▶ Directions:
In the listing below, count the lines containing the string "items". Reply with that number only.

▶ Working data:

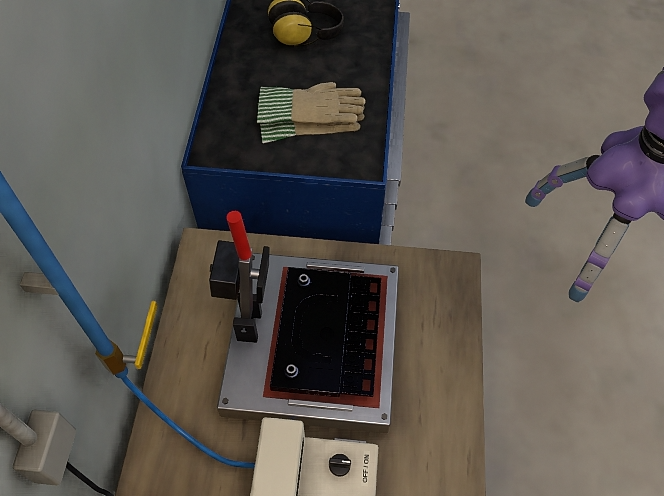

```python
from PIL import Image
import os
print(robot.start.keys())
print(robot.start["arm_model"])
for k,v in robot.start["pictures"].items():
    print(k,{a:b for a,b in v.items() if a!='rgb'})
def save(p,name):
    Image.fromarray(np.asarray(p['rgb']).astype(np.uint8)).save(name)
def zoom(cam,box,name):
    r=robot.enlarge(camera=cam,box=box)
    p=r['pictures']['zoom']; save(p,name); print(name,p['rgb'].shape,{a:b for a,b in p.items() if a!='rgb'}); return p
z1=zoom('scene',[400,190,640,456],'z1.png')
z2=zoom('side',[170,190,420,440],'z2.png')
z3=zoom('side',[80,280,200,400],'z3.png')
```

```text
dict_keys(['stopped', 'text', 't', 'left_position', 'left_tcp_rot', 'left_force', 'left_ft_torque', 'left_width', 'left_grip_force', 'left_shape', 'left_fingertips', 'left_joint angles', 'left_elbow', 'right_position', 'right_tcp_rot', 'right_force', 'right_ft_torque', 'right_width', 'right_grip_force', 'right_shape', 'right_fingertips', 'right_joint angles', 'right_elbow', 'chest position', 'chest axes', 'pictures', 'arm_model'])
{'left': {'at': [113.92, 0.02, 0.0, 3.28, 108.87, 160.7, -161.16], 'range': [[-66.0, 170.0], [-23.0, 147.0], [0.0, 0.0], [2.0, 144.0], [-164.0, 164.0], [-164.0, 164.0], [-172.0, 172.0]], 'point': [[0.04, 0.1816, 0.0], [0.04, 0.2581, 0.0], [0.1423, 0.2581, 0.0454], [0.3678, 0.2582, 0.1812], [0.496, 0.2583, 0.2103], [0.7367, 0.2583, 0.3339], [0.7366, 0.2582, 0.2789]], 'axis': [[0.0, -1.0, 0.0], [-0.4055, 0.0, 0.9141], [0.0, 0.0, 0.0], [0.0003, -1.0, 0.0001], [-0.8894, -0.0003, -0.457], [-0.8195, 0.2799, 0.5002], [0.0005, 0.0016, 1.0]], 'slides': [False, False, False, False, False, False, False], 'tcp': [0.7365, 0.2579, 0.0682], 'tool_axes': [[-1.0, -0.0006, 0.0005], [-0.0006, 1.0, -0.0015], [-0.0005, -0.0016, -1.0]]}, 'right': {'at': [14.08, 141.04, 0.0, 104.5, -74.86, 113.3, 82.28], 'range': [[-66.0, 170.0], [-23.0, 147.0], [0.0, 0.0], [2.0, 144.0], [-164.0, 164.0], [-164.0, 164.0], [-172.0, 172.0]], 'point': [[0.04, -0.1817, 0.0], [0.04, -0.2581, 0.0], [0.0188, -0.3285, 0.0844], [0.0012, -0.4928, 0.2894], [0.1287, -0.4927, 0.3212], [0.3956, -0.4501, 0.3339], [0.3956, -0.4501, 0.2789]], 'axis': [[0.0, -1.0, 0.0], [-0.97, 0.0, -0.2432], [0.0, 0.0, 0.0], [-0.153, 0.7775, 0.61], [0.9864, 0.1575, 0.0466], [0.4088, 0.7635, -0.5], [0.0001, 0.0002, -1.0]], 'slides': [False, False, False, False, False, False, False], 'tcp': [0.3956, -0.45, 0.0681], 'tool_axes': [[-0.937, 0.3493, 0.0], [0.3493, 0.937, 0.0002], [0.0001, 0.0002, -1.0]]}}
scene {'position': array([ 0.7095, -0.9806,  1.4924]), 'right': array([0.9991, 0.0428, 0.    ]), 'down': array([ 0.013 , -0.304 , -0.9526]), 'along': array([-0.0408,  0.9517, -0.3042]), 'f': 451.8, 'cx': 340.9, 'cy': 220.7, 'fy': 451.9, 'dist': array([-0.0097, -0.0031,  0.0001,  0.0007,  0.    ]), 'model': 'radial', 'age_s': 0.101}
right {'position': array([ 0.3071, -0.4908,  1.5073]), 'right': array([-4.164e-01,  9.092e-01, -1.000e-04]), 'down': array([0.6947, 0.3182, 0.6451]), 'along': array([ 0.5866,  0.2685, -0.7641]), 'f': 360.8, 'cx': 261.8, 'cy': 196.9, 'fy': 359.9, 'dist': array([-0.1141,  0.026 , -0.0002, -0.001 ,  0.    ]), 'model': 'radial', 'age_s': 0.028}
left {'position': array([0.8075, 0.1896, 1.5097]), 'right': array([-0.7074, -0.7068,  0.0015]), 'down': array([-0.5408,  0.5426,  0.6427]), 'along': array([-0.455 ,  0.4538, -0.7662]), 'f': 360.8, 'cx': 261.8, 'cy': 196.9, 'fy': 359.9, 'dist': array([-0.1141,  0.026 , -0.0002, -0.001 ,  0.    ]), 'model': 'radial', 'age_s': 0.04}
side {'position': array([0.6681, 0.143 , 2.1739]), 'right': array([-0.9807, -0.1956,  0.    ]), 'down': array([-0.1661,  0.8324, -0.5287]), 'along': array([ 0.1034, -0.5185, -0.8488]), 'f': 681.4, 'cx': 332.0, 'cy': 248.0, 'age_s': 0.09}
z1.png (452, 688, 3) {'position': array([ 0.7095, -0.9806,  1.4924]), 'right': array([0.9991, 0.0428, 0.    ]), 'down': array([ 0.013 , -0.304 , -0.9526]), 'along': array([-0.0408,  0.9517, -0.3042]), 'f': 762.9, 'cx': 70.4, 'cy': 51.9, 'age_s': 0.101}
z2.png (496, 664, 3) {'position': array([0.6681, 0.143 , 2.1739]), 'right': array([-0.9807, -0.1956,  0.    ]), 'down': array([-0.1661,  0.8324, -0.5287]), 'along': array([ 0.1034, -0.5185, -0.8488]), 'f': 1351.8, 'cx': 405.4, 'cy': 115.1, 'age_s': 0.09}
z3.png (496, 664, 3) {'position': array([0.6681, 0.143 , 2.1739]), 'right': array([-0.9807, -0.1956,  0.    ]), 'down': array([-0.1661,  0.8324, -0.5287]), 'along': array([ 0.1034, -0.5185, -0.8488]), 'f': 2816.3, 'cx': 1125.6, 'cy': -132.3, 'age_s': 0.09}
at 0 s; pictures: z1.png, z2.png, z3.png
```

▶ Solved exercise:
3